As readers will undoubtedly know, it’s all set up to be a very important week in parliament this week with Theresa May’s next meaningful vote scheduled for tomorrow – and subsequent votes on Wednesday and Thursday depending on the outcomes. All that uncertainty means that there are still a number of different possible outcomes for the UK despite the fact that we’re due to leave the EU on the 29th of March. No news there though, but what might this mean for investors? Bravely – some might even say foolishly – The Sunday Telegraph Money has been trying to work out what might be hot and what’s not when it comes to investment, getting tips from different experts on which investments might do well in different scenarios such as a softer Brexit, no deal, revoke article 50 etc. It’s not all negative of course, it’s just a matter of looking for which businesses and approaches might do better under different circumstances. As professional advisers will advocate to clients, investment is a long term process. However dramatic the short term political, economic and market considerations may be, we need to remember the considerable benefits and value of long term investment and the risk of trying to predict short term movements. That being said, if you want to find out what the expert tips are you know where to find them.

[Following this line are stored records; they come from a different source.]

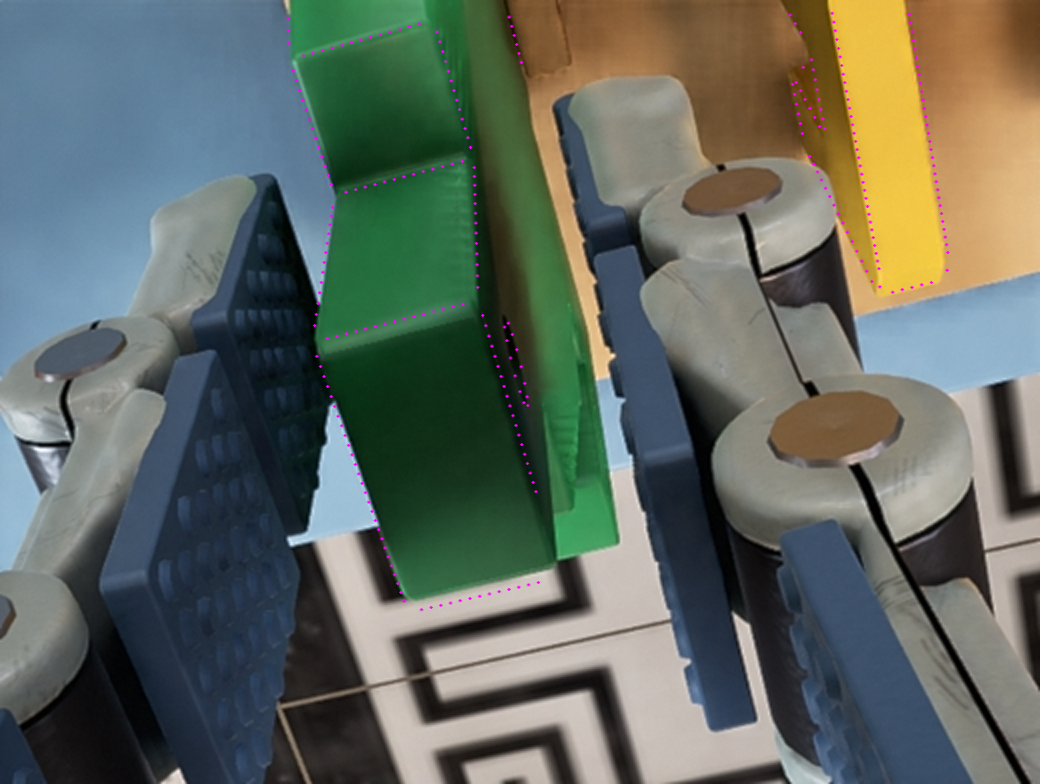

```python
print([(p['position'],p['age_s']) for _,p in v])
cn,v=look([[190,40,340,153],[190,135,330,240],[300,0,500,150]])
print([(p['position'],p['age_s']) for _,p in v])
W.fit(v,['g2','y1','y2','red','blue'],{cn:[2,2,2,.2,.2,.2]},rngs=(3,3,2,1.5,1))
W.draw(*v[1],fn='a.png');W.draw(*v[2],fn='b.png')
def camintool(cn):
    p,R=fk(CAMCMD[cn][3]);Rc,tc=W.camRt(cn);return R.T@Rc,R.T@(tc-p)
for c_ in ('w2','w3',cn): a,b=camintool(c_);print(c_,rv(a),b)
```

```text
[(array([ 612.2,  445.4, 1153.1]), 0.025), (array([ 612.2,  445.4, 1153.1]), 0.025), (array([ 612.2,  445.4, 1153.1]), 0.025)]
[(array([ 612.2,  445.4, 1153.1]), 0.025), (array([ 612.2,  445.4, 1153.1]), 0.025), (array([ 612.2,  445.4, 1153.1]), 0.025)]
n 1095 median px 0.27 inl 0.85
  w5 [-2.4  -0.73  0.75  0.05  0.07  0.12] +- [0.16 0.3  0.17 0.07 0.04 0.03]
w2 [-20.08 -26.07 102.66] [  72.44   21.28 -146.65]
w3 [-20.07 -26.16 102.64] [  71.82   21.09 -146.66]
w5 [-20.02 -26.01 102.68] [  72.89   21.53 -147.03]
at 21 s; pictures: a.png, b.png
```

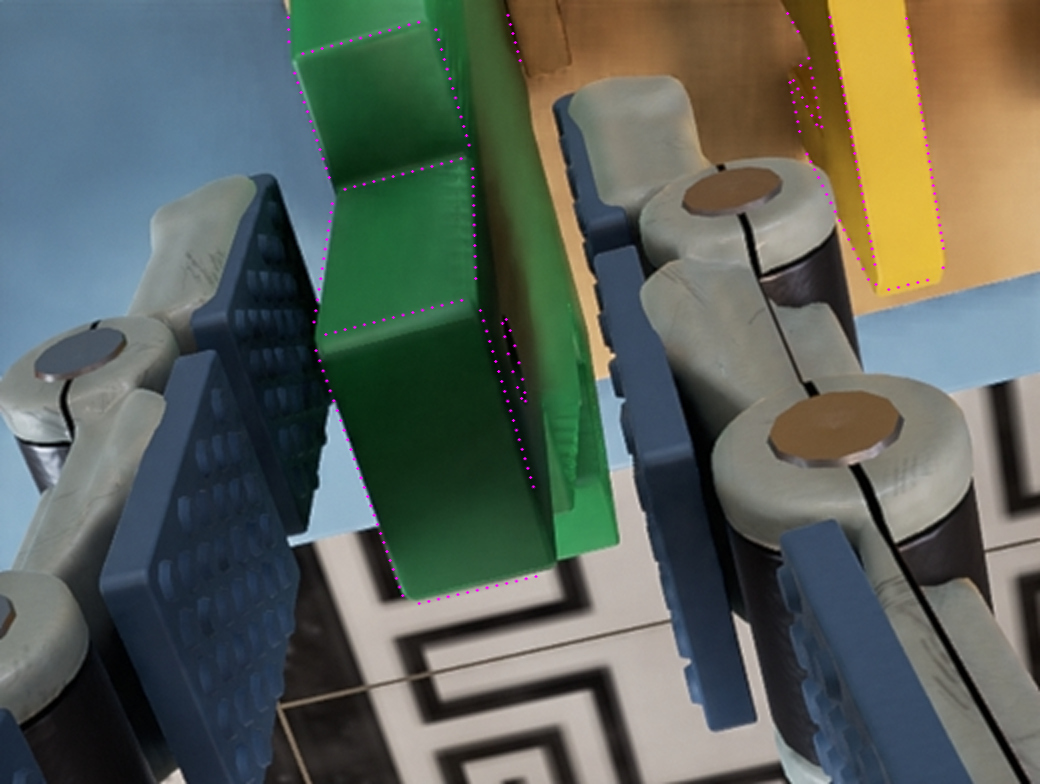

There is a whiff of the negative over at the Financial Mail on Sunday though. Jeff Prestridge is looking at the ten most shorted shares and asks different experts for their views on whether investors holding those shares – and others which might be the target of short sellers – should take action and sell their holding. It’s obviously aimed at DIY investors and unlikely to provoke many questions from clients to their professional advisers so we’ll give it a wide berth here. Likewise for the article from Sally Hamilton – which looks at how investors can buy hedge funds which have the ability to short sell such as the funds managed by Crispin Odey. She also mentions that some investment companies have the scope to do so and gives some examples such as Fidelity Special Values IT.
Over at the Sunday Times Money, Ian Cowie is also warning readers to review their portfolio in the light of possible turbulence ahead. His argument is well balanced, suggesting that now is a good time for a “…precautionary review of risks and rewards. Look at your portfolio, then try to imagine which assets you would still be glad to hold if prices fell by 25%.” He reminds readers that diversification is the way to balance risk and to avoid having too much exposure to a single company, country or commercial sector. Wise words regardless of the market uncertainty. He then proceeds to report on some of the investment company funds which typically take a more conservative approach – Mid Wynd, Personal Assets and Ruffer ITs are featured. In different ways, each management team is preparing their portfolio for the outlook ahead. Interestingly, he reports that Personal Assets Trust (always a trust which puts capital preservation at its heart) is largely invested in gilts and gold. But it’s not just Brexit which is making the managers cautious, threats to international trade from rising populism around the world and the possibility of inflation are also on their radar.
Maintaining last weekend’s negative report on the trust, the Woodford equity income fund is back under the Sunday Times cosh again this week. This time it’s the asset allocation within the fund that is in the spotlight. The article reports that from the January factsheet just 26 of the 90 companies in the fund pay a dividend and that these represent 59% of the fund’s assets. Interestingly this is on the page opposite Ian Cowie’s argument about the value of diversification, however we doubt if DIY investors would link the two. A barbell approach can often be employed by fund managers but the ST is warning readers that Woodford equity income fund “…relies on a handful of big stocks to make annual payments to shareholders.” The article then compares this situation to other equity income funds such as Evenlode and Man GLG where it reports that the exposure to dividend paying stocks is higher.